Decades later, nationalism and a pandemic sweep the globe and further destabilize nations. Rao and Margie's dogged pursuit of technological advancement eventually yields catastrophic results. Their innovations lead to the dismantling of governments, which in turn accelerate the climate crisis on what will come to be known as Hothouse Earth.

Vara has penned a dynamic and haunting world. The new international and corporate-run influencer empire, Shareholder Government, utilizes Social Capital as its main currency. An all-knowing "Algo," employing a master algorithm, doles out punishments for misdeeds and extracts Capital for services. The Blanklands, islands outside of Shareholder Government's jurisdiction, serve as the home to anti-tech resisters who lead analog lives and reject the new order's authority.

Vara deftly paints Rao, who lives for more than a century, as an eccentric genius whose childhood memories shape his entrepreneurial spirit. He names his computer Coconut, the exalted fruit of his family's livelihood, and carries with him the words of his beloved paternal uncle, Chinna: "If you just make the world better than when you got here, that's a good life." Unfortunately, Rao badly misconstrues "better."

At its heart, "The Immortal King Rao" is a jarring and meticulous critique of how progress is often confused with goodness. Can faster, more efficient and more accurate technology bring about equality? Can code find a way to deepen human beings' connections to one another? It is only in his twilight years that Rao begins to hold himself accountable for the disastrous circumstances he has wrought. But his solution, as always, lies in yet another new invention — one that can transfer memories between people.
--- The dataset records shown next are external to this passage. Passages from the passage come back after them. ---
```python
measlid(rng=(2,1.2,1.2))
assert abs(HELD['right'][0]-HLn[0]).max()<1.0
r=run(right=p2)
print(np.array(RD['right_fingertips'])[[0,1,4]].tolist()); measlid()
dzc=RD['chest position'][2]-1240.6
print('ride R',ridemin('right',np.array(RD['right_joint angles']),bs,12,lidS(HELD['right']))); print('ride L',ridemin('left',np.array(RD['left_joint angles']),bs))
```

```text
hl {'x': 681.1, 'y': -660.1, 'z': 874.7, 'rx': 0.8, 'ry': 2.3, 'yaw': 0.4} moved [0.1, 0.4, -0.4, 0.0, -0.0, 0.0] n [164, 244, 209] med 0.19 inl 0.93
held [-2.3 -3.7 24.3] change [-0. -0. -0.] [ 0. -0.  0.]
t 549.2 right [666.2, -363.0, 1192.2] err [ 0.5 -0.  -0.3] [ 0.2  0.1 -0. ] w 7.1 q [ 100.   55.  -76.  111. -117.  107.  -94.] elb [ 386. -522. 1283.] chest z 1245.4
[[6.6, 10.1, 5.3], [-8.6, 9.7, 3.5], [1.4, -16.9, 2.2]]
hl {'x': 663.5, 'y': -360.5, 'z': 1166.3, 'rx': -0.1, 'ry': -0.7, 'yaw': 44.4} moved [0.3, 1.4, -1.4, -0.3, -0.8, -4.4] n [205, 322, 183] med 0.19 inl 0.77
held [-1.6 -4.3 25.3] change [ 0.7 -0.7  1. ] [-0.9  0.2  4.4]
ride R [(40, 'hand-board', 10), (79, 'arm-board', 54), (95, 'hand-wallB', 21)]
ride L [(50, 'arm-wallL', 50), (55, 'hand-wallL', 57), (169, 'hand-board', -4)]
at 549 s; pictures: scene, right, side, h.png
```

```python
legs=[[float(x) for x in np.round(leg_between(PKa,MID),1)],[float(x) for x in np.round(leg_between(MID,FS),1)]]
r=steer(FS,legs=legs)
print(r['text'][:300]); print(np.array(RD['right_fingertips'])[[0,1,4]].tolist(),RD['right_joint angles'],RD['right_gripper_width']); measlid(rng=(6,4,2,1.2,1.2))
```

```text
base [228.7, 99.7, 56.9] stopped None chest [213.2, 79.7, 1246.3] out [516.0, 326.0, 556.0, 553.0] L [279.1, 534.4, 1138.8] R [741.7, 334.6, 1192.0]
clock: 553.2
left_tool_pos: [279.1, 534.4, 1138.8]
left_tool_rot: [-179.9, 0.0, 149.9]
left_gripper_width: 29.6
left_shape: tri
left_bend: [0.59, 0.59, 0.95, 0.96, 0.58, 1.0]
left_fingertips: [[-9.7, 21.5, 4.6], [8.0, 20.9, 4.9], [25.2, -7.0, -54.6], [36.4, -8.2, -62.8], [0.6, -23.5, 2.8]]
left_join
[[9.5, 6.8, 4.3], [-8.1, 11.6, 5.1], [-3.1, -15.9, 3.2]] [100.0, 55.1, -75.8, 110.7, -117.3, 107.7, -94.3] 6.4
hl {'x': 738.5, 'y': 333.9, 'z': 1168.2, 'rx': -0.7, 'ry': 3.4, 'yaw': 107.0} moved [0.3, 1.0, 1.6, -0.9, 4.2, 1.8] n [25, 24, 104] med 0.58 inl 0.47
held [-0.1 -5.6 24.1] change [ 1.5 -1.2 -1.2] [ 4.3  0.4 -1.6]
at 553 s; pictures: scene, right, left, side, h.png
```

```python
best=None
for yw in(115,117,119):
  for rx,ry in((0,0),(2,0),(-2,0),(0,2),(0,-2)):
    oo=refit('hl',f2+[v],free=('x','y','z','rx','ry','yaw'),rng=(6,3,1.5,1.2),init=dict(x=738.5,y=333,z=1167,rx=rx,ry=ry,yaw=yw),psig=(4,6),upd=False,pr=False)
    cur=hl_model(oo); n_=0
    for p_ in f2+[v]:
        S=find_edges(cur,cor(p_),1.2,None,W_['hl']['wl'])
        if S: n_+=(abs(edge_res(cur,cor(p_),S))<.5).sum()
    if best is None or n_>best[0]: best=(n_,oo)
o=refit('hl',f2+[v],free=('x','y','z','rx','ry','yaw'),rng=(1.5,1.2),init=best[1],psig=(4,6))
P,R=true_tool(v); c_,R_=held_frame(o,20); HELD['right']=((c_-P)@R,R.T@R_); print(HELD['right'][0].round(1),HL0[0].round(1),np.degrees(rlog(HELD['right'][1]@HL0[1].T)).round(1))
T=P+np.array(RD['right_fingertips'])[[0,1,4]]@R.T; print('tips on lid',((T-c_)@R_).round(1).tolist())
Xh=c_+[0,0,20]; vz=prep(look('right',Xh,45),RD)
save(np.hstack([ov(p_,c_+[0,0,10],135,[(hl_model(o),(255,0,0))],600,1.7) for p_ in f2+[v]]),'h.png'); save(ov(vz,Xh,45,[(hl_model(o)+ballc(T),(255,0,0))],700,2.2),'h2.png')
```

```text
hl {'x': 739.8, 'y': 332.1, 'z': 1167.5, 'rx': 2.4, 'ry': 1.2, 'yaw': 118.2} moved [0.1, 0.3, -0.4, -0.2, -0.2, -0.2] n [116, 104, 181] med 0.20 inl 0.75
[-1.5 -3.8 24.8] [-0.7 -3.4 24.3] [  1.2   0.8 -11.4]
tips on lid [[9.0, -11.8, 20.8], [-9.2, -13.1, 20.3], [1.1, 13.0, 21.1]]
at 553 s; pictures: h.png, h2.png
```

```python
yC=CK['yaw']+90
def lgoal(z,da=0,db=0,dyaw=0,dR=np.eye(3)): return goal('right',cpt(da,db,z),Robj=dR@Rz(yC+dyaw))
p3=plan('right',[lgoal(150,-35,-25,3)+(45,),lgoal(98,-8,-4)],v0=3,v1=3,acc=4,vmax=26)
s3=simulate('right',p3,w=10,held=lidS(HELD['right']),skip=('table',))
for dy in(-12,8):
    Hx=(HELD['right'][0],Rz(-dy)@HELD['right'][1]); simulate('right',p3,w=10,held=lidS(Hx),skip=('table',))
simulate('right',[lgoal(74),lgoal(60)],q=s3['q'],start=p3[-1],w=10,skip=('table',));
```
The first recipient of his own memories is also the book's fearless narrator — Rao's 17-year-old daughter, Athena. She is born to a surrogate when her father is in his 90s and serves, unknowingly, as his guinea pig. They live on Blake Island where Rao, long exiled from Shareholder Government, keeps his daughter's existence a secret. Her childhood seems idyllic until, during adolescence, the horror of her father's grievous sins fully come into focus.

Not long after Rao is murdered, Shareholder Government imprisons Athena. It is here where she makes her case to us, her audience (who she addresses as "dear Shareholder"), as if we are both judge and jury. It is a clever narrative choice on Vara's part, but also, highly effective. For aren't we all, as fervent believers in technology, equally complicit in her fate?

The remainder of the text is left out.